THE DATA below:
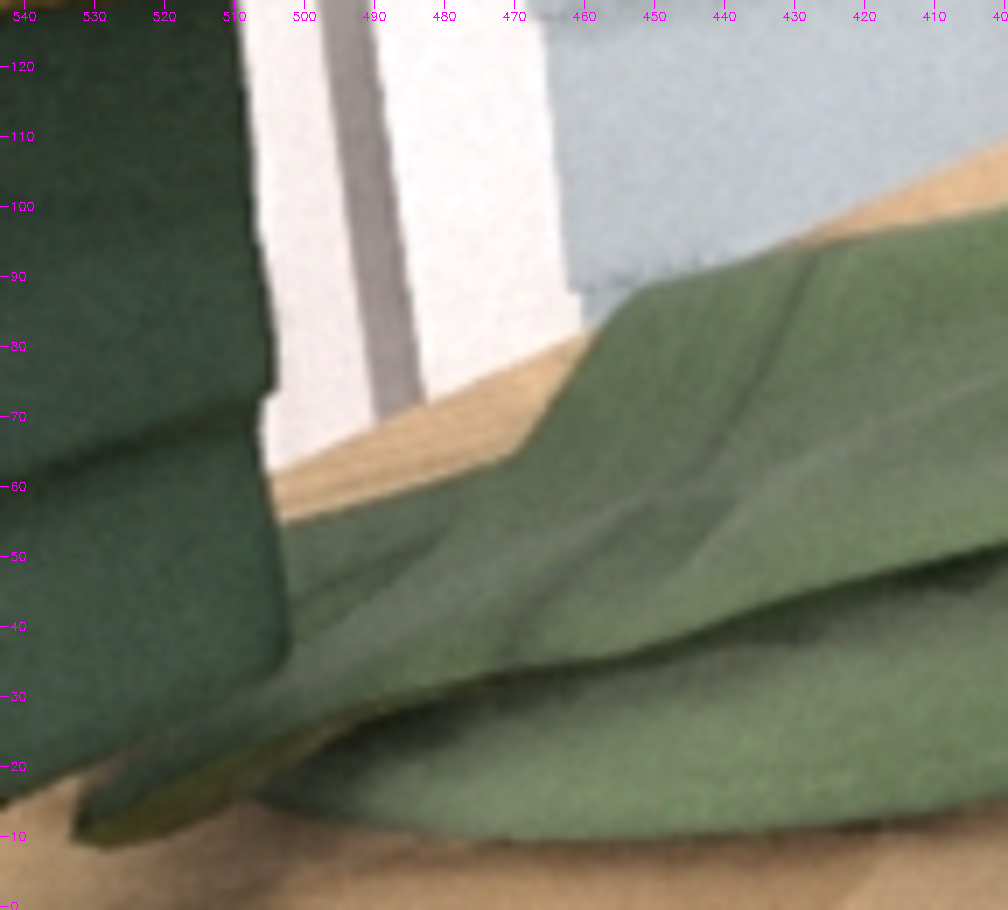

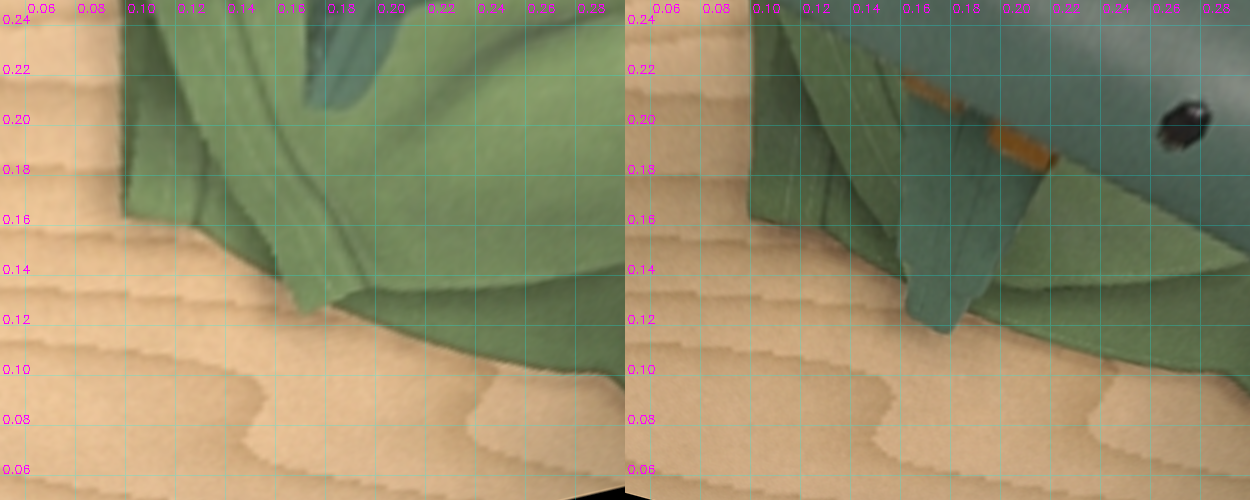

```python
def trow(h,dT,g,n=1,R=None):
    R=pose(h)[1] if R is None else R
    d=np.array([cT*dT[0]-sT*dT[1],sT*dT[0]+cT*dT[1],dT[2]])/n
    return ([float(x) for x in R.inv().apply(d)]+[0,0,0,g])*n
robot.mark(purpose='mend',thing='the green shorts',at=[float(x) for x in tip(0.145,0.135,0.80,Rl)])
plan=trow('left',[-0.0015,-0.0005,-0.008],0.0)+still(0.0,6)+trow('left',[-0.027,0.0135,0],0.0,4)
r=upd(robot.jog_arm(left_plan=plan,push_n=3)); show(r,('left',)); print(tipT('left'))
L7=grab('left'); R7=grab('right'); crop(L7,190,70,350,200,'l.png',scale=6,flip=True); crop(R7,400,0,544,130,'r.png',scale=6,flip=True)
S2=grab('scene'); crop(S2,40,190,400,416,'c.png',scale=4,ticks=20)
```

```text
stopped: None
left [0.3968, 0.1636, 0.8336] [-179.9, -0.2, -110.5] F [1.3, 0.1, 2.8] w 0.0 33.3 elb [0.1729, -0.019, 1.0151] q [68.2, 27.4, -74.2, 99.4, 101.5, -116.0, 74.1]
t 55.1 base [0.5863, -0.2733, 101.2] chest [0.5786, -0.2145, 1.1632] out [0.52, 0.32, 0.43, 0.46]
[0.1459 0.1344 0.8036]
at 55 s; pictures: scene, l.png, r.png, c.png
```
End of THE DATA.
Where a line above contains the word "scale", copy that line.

L7=grab('left'); R7=grab('right'); crop(L7,190,70,350,200,'l.png',scale=6,flip=True); crop(R7,400,0,544,130,'r.png',scale=6,flip=True)
S2=grab('scene'); crop(S2,40,190,400,416,'c.png',scale=4,ticks=20)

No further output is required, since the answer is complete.